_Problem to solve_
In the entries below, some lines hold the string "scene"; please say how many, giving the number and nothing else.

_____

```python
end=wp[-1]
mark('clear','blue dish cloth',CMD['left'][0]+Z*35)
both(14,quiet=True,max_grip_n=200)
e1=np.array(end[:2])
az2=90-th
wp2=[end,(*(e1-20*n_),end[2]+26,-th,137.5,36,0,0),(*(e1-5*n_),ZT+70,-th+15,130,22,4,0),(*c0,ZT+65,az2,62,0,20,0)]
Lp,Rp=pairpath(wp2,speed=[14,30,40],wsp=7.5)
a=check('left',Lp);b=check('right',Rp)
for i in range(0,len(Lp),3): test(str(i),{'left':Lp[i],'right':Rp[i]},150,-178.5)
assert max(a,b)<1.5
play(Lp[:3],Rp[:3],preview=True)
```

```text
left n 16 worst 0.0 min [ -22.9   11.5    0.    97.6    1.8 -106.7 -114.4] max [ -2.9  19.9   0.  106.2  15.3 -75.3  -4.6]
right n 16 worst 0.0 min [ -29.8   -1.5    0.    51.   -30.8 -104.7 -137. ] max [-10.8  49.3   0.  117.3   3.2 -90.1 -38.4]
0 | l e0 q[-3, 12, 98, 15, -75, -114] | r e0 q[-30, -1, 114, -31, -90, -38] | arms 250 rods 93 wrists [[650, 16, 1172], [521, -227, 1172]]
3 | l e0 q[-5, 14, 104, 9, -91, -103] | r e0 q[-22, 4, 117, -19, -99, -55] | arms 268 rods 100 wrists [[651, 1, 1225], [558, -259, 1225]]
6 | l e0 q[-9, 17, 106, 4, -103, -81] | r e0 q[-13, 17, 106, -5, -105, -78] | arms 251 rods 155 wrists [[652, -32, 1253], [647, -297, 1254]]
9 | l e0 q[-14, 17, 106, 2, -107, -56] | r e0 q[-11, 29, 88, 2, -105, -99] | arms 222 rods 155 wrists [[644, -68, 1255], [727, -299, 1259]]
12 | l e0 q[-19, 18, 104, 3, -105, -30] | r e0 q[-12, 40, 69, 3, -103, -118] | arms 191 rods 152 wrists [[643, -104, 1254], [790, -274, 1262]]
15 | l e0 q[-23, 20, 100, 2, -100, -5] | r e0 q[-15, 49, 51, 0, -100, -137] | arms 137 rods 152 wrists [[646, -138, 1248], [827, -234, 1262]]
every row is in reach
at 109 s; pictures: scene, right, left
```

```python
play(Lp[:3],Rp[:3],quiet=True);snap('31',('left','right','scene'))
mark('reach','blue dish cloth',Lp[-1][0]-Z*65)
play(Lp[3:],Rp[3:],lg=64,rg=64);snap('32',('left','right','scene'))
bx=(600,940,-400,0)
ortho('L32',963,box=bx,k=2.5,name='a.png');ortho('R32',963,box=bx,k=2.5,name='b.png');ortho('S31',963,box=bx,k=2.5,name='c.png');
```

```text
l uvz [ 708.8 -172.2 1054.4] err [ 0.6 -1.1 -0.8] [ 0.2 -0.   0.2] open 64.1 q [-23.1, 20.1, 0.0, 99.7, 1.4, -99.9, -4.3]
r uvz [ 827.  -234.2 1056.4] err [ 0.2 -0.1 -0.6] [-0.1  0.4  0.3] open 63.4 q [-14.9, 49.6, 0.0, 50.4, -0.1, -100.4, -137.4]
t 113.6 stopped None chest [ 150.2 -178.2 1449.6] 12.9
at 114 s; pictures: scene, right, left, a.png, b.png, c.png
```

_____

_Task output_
4